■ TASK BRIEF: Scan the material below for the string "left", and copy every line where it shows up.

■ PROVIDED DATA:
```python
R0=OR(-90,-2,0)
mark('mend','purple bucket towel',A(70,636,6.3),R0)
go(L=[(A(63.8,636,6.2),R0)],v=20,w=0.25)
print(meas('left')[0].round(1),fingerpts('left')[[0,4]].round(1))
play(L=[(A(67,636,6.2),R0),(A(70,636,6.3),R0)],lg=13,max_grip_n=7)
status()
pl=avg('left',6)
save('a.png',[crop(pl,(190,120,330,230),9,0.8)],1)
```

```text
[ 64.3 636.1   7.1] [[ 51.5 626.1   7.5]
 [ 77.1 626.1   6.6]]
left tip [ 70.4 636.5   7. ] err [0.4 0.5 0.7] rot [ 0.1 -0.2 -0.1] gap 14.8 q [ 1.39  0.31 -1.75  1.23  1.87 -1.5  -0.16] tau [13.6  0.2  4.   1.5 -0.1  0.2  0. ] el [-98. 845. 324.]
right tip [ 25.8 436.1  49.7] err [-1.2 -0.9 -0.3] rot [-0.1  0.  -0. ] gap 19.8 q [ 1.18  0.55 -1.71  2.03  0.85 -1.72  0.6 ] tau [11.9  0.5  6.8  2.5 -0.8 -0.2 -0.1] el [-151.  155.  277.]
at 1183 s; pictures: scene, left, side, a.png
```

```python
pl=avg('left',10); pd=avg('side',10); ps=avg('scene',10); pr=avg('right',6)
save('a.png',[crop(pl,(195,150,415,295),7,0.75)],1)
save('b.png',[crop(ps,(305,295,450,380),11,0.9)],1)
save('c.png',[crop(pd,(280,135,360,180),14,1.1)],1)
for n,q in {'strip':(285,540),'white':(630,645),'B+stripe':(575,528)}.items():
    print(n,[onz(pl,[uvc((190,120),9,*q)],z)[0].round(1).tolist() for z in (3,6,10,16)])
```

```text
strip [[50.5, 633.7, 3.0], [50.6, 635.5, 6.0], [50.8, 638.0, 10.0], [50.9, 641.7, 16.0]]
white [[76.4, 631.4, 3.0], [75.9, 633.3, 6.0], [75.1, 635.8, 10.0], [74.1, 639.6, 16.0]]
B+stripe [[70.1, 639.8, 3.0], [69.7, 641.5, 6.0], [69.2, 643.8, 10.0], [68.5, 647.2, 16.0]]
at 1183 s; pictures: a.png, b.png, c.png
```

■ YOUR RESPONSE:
print(meas('left')[0].round(1),fingerpts('left')[[0,4]].round(1))
pl=avg('left',6)
left tip [ 70.4 636.5   7. ] err [0.4 0.5 0.7] rot [ 0.1 -0.2 -0.1] gap 14.8 q [ 1.39  0.31 -1.75  1.23  1.87 -1.5  -0.16] tau [13.6  0.2  4.   1.5 -0.1  0.2  0. ] el [-98. 845. 324.]
at 1183 s; pictures: scene, left, side, a.png
pl=avg('left',10); pd=avg('side',10); ps=avg('scene',10); pr=avg('right',6)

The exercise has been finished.